Mais cette nécessité de se “globaliser” a aussi signifié la globalisation de la catastrophe écologique. Pour Marx, les rapports sociaux capitalistes marquent le point culminant de tout le processus d’aliénation, parce que désormais l’exploitation du travail humain n’est plus orientée vers une relation personnelle entre maître et serviteur, ainsi qu’elle l’était dans les précédentes sociétés de classes, mais vers l’expansion et l’accroissement d’une puissance fondamentalement impersonnelle, Das Kapital, (3) ou le système du profit. L’avènement universel de la production à destination du marché et du profit signifie que la tendance qu’a la production à échapper au contrôle du producteur a atteint son point ultime ; d’ailleurs, l’exploiteur capitaliste lui-même, bien que bénéficiant du produit de l’exploitation, est lui aussi poussé par l’impitoyable concurrence pour le profit, et n’est, en fin de compte, qu’une personnification du capital. Nous voici ainsi confrontés à un mode de production qui ressemble à un poids lourd incontrôlable menaçant d’écraser ensemble exploiteurs et exploités.

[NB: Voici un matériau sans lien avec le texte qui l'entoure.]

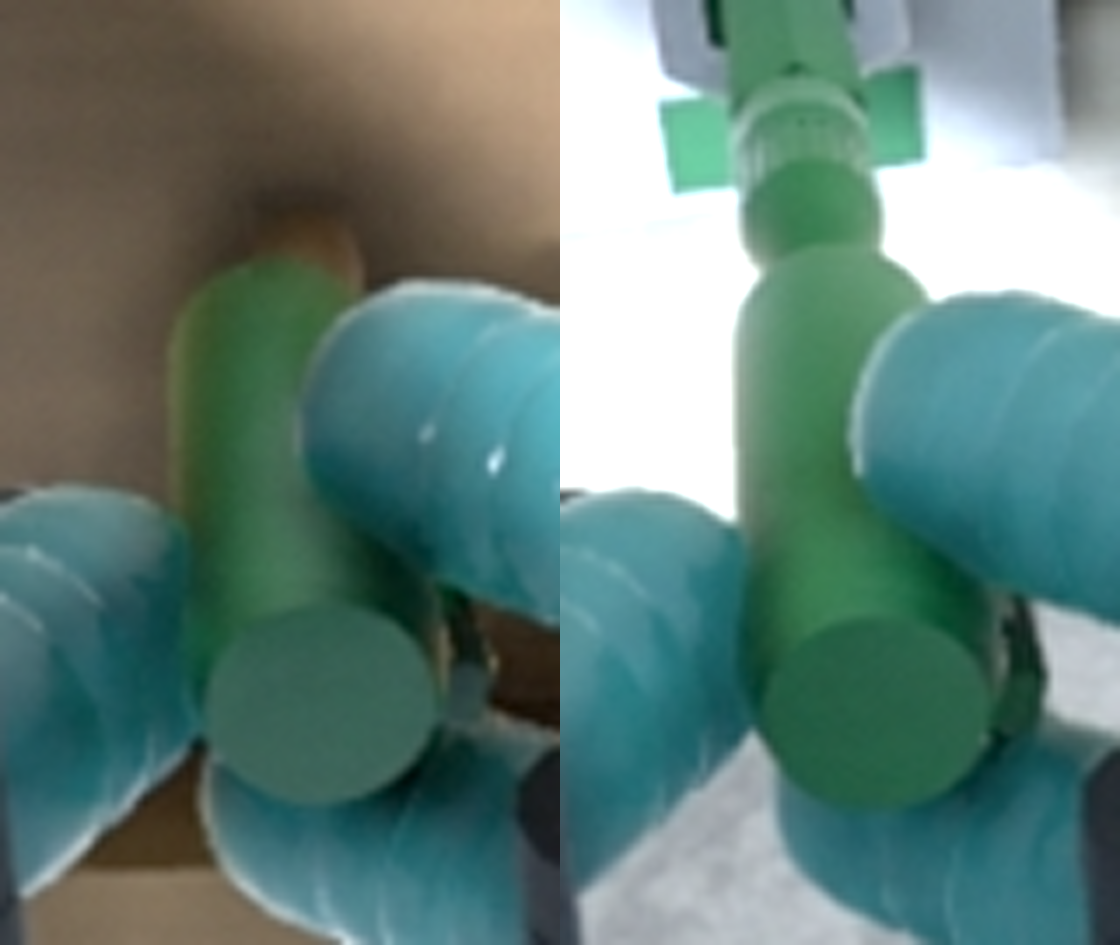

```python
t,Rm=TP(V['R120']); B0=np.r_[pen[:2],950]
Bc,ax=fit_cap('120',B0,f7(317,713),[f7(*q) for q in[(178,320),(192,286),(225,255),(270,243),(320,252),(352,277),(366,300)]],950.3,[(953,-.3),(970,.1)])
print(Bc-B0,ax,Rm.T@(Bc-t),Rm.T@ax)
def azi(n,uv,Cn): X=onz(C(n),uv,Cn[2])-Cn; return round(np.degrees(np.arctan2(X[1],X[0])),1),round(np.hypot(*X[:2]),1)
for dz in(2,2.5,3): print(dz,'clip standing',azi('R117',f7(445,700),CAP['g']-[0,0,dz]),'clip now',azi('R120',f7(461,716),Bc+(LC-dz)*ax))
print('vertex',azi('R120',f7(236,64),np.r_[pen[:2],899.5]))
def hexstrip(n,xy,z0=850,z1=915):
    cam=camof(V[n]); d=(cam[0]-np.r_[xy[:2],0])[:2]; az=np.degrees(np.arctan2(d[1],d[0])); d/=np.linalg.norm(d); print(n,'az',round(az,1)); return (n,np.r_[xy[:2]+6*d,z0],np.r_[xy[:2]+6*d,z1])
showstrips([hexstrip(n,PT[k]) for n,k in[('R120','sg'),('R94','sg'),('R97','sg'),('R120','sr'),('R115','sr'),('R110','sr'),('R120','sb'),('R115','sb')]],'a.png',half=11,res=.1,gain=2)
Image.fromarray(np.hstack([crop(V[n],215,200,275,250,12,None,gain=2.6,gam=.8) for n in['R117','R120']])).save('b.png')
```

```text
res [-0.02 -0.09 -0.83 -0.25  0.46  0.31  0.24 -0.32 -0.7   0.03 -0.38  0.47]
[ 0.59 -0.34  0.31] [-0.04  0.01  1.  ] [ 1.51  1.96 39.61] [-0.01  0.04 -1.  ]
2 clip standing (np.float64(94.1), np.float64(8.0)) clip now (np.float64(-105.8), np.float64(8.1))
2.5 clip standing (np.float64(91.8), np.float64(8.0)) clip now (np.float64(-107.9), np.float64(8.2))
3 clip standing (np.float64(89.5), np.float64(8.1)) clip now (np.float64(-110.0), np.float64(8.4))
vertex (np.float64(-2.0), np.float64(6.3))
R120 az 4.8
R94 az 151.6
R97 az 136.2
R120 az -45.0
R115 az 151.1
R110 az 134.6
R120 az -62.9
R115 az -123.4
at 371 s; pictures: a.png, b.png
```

Parce que le capitalisme est poussé par un impitoyable besoin d’accumuler (ce que l’on appelle “croissance économique”), il ne peut jamais parvenir à un contrôle rationnel et général du processus de production dans l’intérêt à long terme de l’humanité. Ceci est encore plus vrai en période de crise économique, lorsque la pression pour pénétrer les dernières régions préservées de la planète (afin de mettre leurs ressources à sac) devient toujours plus irrésistible pour tous les acteurs capitalistes et nationaux qui se livrent une concurrence féroce.

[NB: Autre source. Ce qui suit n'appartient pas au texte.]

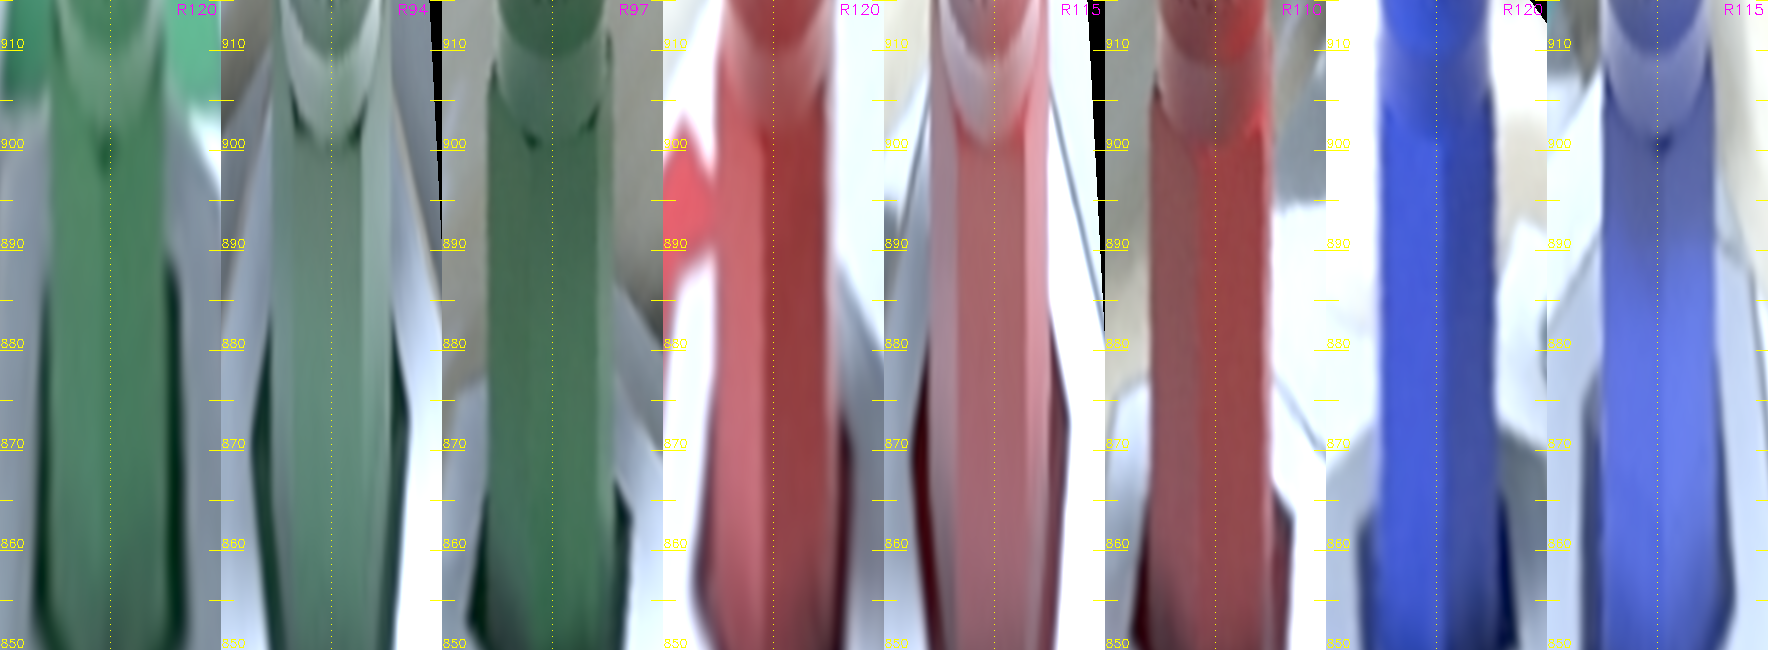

Le point extrême de l’aliénation de l’ouvrier dans le processus de production se reflète donc par la plus extrême aliénation de l’humanité vis-à-vis de la nature. De la même façon qu’il transforme la force de travail des ouvriers en marchandises, qu’il fait de nos désirs et sentiments les plus intimes des marchés potentiels, le capitalisme ne voit dans la nature qu’un vaste entrepôt qu’il peut piller et saccager à volonté pour alimenter le poids écrasant de l’accumulation. Nous voyons maintenant les ultimes conséquences de l’illusion de dominer la nature “comme un conquérant le ferait d’un peuple étranger” : cela ne peut aboutir qu’à “la nature prend sa revanche”, à une échelle bien plus importante qu’avec n’importe quelle autre civilisation du passé, du fait que cette “revanche” pourrait se terminer par l’extinction de l’humanité.

Reprendre le contrôle”

Revenons au dernier passage d’Engels, où il écrit que “toute notre domination sur elle réside dans l’avantage que nous avons sur l’ensemble des autres créatures de connaître ses lois et de pouvoir nous en servir judicieusement”. Il va même plus loin : “En fait, nous apprenons chaque jour à comprendre plus correctement ces lois et à connaître les conséquences plus ou moins lointaines de nos interventions dans le cours normal des choses de la nature. Surtout depuis les énormes progrès de la science de la nature au cours de ce siècle, nous sommes de plus en plus à même de connaître aussi les conséquences naturelles lointaines, tout au moins de nos actions les plus courantes dans le domaine de la production, et, par suite, d’apprendre à les maîtriser”. Le paradoxe du capital est que, alors que sous son règne, le développement de la science a rendu possible de comprendre les lois de la nature à un degré jamais vu, il semble toujours plus incapable de les “appliquer correctement”.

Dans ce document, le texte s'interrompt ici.